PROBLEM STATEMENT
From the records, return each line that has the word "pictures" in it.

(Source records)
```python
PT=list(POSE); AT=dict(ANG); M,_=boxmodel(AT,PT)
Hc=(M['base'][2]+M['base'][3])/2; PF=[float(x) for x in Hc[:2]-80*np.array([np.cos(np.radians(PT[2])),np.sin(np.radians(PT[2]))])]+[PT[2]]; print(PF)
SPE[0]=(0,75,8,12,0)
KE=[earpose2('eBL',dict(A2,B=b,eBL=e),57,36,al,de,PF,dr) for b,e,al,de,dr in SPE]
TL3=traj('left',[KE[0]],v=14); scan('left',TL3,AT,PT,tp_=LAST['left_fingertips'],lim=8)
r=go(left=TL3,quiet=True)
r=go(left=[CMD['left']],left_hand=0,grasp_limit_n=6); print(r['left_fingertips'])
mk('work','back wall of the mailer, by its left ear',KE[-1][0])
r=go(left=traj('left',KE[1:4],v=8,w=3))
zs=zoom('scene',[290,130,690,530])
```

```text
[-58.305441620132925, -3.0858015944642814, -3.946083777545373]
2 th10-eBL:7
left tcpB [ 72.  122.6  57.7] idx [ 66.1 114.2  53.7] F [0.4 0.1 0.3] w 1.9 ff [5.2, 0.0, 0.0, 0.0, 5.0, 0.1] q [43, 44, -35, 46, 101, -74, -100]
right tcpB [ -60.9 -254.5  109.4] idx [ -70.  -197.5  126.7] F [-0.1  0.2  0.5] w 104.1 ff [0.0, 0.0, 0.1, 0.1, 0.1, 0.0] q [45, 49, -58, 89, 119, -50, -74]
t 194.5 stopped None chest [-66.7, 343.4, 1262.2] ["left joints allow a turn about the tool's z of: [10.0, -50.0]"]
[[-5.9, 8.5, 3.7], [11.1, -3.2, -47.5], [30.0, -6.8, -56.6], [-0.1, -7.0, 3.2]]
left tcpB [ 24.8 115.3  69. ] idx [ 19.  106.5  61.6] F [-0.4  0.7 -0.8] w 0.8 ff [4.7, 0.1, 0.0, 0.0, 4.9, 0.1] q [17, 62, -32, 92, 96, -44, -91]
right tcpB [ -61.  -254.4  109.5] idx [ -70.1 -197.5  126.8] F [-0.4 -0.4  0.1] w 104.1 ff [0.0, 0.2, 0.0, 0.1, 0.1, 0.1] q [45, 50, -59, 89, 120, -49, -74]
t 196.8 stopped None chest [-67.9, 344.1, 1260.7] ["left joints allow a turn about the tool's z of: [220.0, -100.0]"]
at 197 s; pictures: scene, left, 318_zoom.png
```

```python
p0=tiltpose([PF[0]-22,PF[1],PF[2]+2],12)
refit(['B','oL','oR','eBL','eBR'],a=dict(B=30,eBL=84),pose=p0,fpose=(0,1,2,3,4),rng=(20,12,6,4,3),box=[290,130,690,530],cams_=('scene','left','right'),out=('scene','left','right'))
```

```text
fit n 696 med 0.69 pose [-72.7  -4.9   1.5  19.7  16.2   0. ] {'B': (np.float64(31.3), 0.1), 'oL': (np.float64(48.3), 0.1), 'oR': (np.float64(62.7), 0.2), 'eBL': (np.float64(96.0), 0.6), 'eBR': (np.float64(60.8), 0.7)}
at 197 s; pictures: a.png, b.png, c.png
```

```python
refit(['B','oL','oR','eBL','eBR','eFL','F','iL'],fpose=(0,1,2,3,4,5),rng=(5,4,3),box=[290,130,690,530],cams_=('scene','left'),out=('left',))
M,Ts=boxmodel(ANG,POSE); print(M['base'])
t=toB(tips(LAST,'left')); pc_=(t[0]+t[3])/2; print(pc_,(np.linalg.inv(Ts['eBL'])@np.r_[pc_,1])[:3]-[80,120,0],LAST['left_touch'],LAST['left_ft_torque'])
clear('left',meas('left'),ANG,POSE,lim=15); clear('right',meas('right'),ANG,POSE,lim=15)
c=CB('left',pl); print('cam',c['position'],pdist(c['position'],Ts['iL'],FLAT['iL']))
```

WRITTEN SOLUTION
at 197 s; pictures: scene, left, 318_zoom.png
at 197 s; pictures: a.png, b.png, c.png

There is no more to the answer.